- Se não penso em querer mais para mim?! É uma boa pergunta... Sinceramente, não penso muito nisso, como te disse, tenho o Dinis e o meu...
- Juliana! - gritou uma voz feminina vinda do corredor. - De quem é aquele carro que está ali fora? Estás com visitas?
A mulher aproximava-se cada vez mais.
- É a minha sogra - disse Juliana, desviando o olhar e baixando a cabeça, envergonhada. Começava a sentir-se tensa, muito tensa.
- Ex-sogra - corrigiu ele mais uma vez, erguendo o rosto dela com o dedo indicador direito, esboçando um sorriso de empatia.
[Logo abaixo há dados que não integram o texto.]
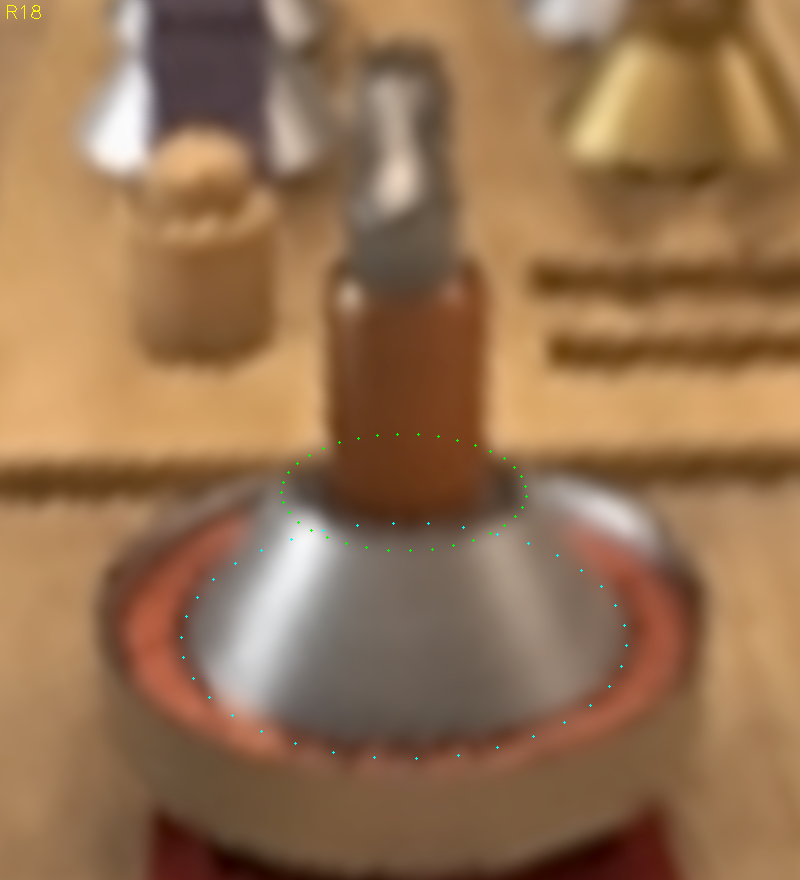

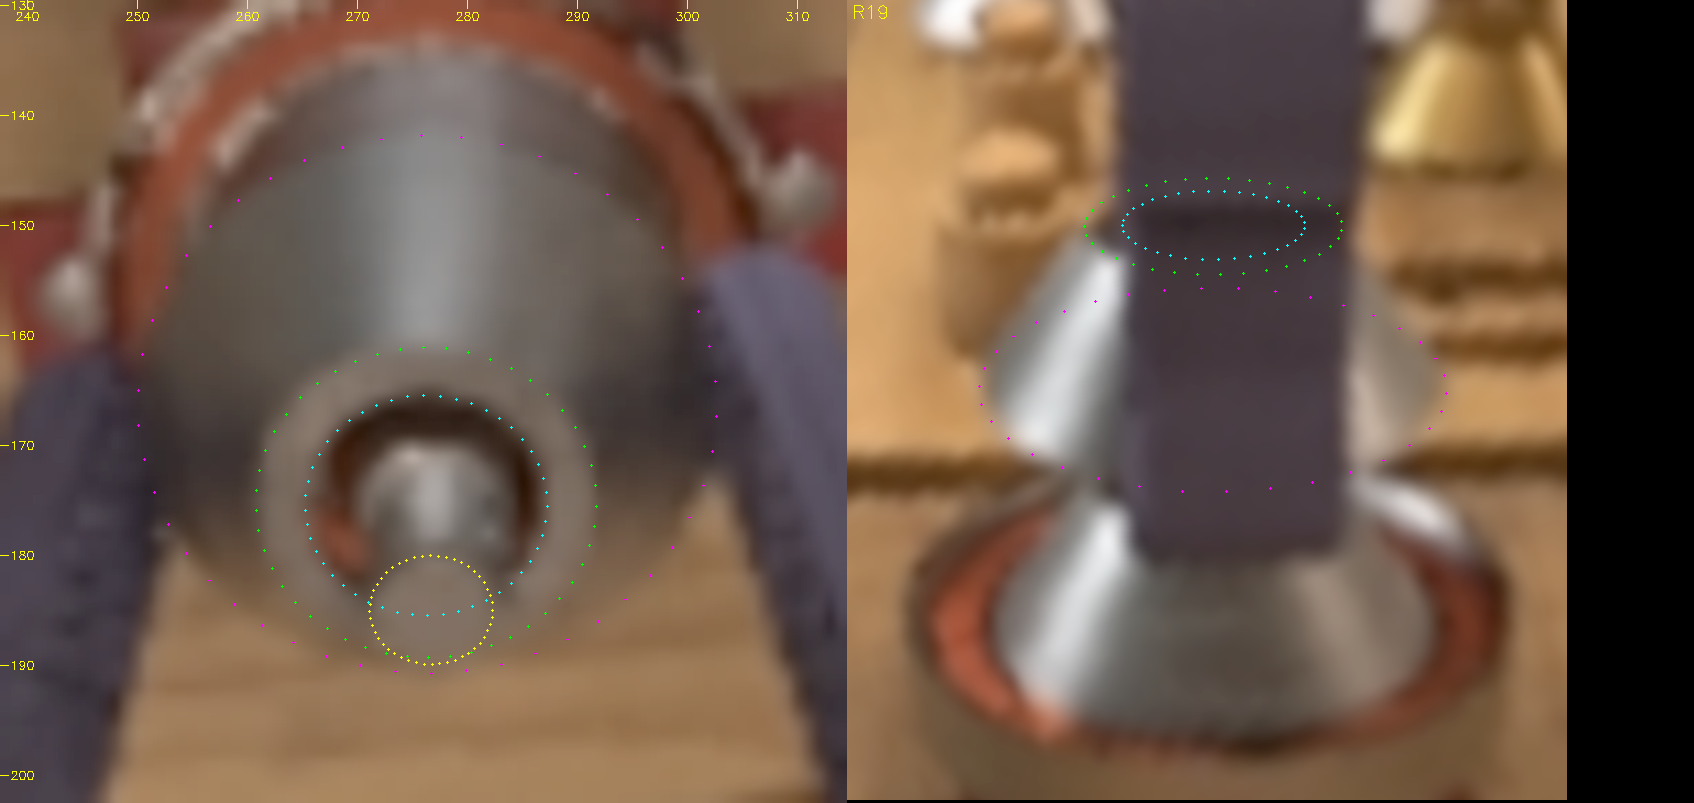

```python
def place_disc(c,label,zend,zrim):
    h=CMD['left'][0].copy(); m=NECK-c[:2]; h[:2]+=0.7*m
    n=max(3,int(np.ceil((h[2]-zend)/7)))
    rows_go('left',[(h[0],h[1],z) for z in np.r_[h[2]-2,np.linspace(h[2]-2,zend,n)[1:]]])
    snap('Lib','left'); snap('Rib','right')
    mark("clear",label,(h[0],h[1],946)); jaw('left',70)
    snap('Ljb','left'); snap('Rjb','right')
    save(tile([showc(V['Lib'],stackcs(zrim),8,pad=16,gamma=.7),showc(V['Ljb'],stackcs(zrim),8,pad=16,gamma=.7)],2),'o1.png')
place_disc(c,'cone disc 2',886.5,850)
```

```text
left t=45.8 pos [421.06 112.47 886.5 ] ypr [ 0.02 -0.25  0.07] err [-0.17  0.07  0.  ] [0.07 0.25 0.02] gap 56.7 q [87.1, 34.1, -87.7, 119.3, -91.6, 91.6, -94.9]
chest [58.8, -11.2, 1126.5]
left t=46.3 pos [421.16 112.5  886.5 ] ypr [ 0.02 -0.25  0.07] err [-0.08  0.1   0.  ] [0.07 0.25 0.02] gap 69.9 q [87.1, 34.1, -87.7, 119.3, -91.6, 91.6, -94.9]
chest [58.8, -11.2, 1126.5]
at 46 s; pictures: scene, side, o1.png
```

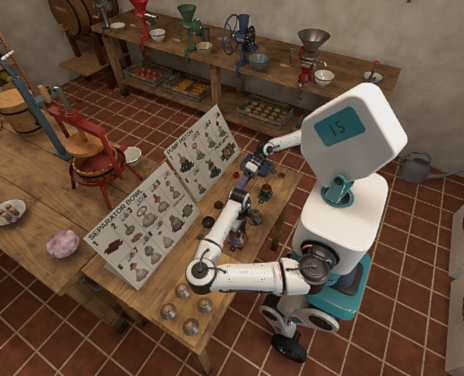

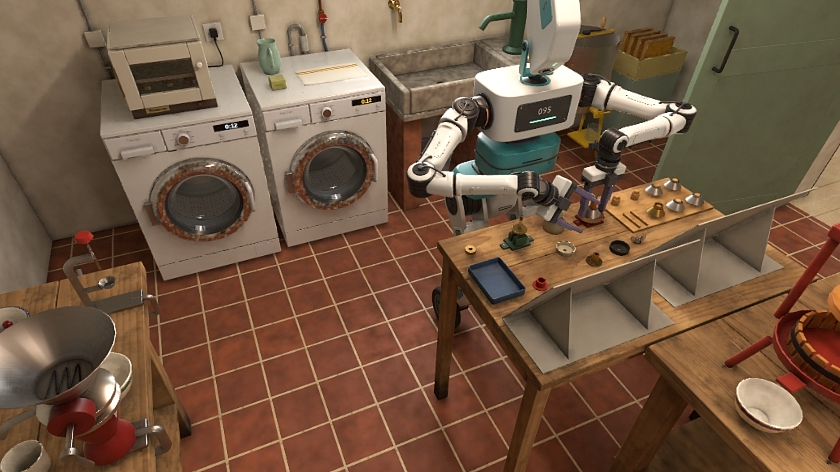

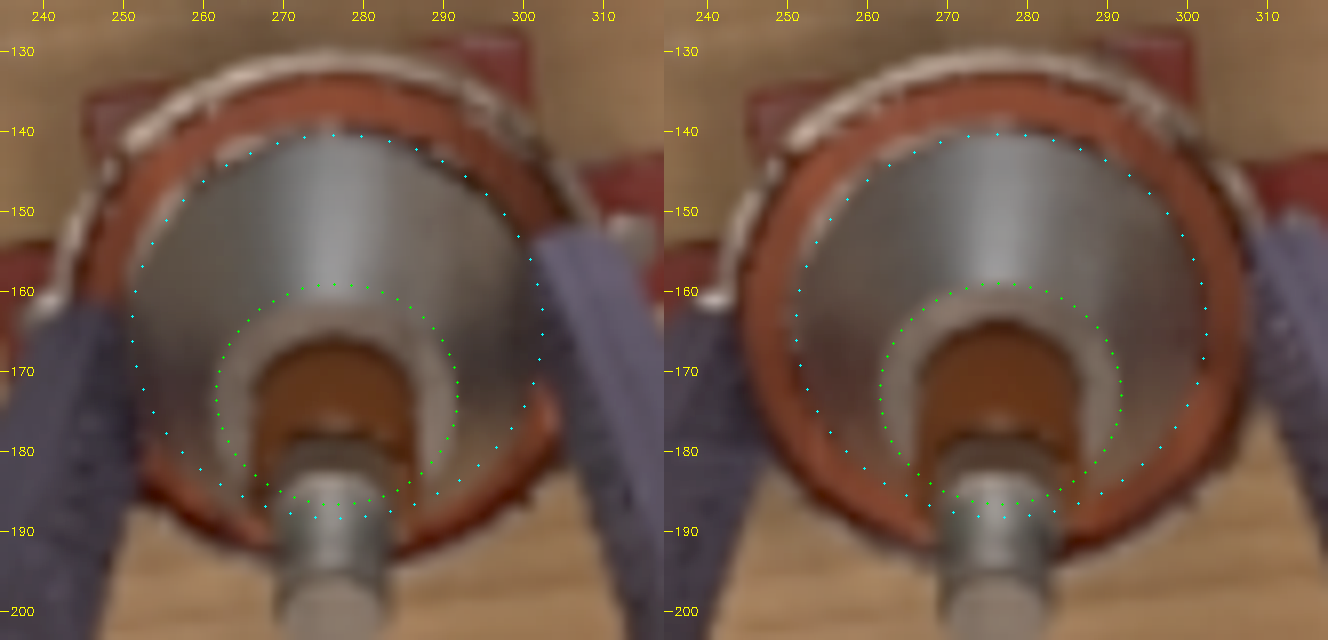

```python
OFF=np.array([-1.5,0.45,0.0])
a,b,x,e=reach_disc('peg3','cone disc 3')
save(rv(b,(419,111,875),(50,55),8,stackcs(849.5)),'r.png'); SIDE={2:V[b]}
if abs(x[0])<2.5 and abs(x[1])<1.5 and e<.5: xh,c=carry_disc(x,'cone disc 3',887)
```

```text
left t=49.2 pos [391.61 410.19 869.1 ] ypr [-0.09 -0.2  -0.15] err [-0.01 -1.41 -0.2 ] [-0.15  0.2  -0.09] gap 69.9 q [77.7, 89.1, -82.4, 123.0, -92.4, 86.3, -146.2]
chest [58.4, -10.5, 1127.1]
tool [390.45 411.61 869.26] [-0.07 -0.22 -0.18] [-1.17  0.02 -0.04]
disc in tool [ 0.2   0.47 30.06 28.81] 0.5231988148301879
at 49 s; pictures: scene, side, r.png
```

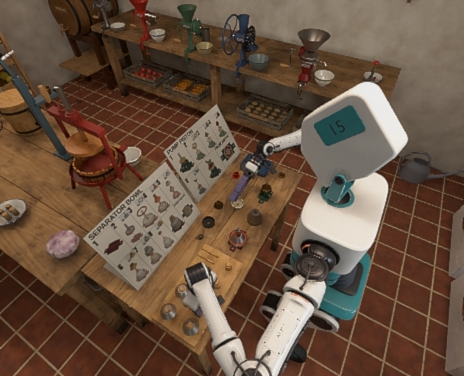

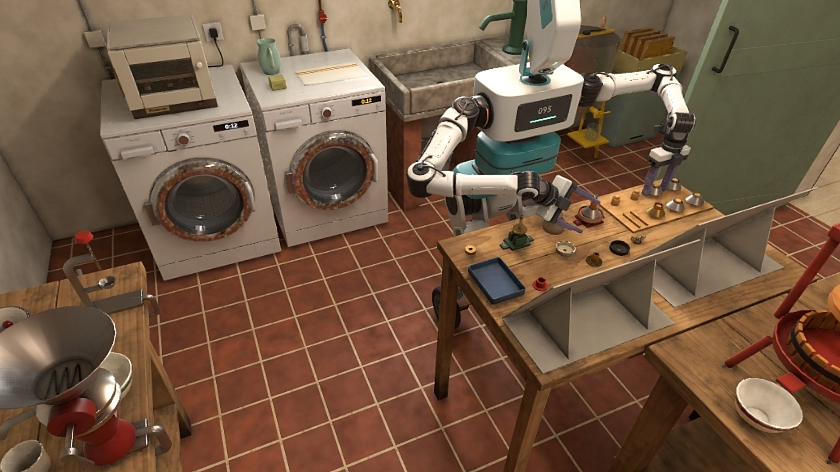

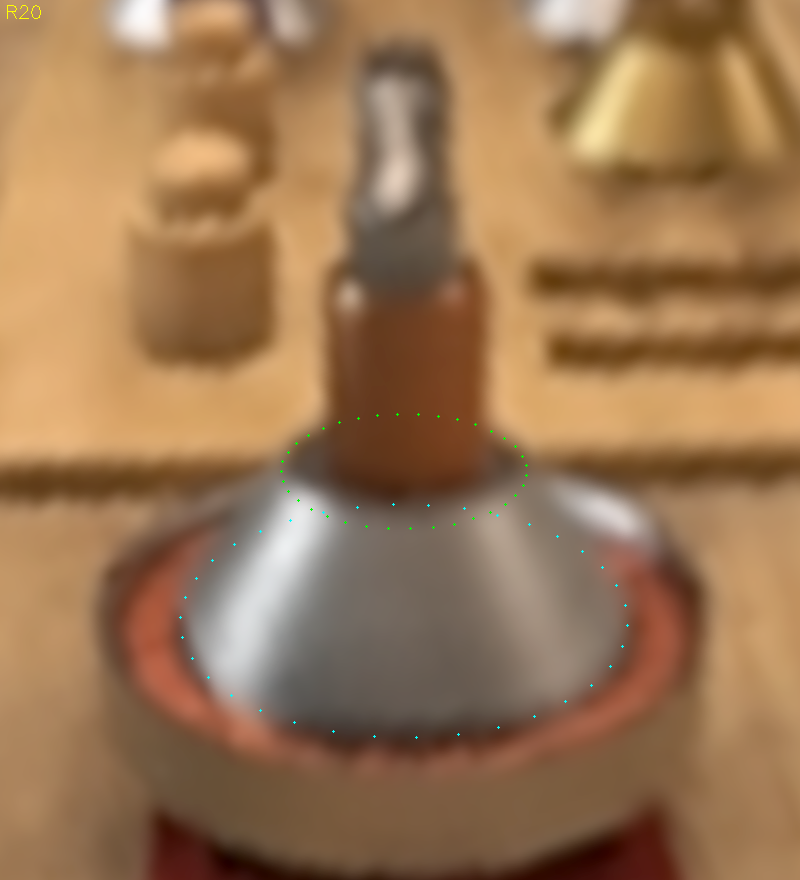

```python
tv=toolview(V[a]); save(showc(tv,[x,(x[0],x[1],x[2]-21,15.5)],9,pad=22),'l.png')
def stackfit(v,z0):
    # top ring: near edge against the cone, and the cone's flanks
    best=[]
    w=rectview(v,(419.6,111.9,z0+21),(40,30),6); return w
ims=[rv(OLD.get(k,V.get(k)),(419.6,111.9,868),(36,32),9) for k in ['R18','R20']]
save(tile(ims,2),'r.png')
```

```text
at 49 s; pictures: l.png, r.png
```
A mulher de idade apresentou-se com um fato em tweed, em tons rosa, e o cabelo grisalho bem arranjado. Tinha um aspecto austero e impaciente.
- A tua companhia é um homem? O que é que fazes com um homem na casa do meu filho?
Juliana levantou-se do sofá. Tentou recompor-se da visita inesperada daquela mulher odiosa, respirando fundo, e apresentou o Rafael como colega de trabalho, esclarecendo a posição dele na empresa, sabendo de antemão que a sogra dava muita importância à posição profissional, ainda que nada fosse suficiente para os seus parâmetros, tal como sucedeu com o filho.
- Isso não me interessa tão-pouco, porque não me vais dizer que estás numa reunião de trabalho. Não me enganas, sua interesseira, não vou permitir que comeces a meter desconhecidos aqui na mesma casa onde o meu neto vive.
- Desculpe, mas acho que isso não lhe dá o direito de ofender a Juliana - avançou Rafael, que entretanto se colocou ao lado dela.
- Não o vou desculpar, até porque nem sequer lhe dei autorização para me dirigir a palavra - respondeu, com azedume.
- Esta mulher é doida! - exclamou rapidamente, virando-se para Juliana.
Finalmente, Juliana conseguiu reagir àquela troca de palavras e pediu que ele a acompanhasse até à porta.
- Já me esquecia que afinal havia um terceiro motivo - comentou ironicamente, mais para si própria. - Rafael, não tens que assistir a este drama todo que a minha sogra faz questão de fazer. Peço-te que vás embora agora.
- Sim, tens razão. Não vale a pena perder a calma por causa desta senhora. Se precisares de alguma coisa, não hesites em me ligar, está bem?
Ele passou a mão pelo rosto dela, deslumbrado com a sua fragilidade. Costumava mostrar-se tão forte, decidida e independente...
Ela afastou-se, incomodada pelo acto carinhoso e bondoso dele.
- Se te perderes ao sair daqui, telefona-me, mas acho que não vai ser necessário se seguires as minhas instruções. Agora vai- te embora.
Entrou em casa e fechou a porta atrás de si. Moveu por várias vezes os ombros no sentido vertical, para tentar diminuir a tensão, mas só havia uma solução: respirar fundo e enfrentar o monstro que tinha na sala, com a mesma tenacidade com que enfrentava os colegas de trabalho e a vida.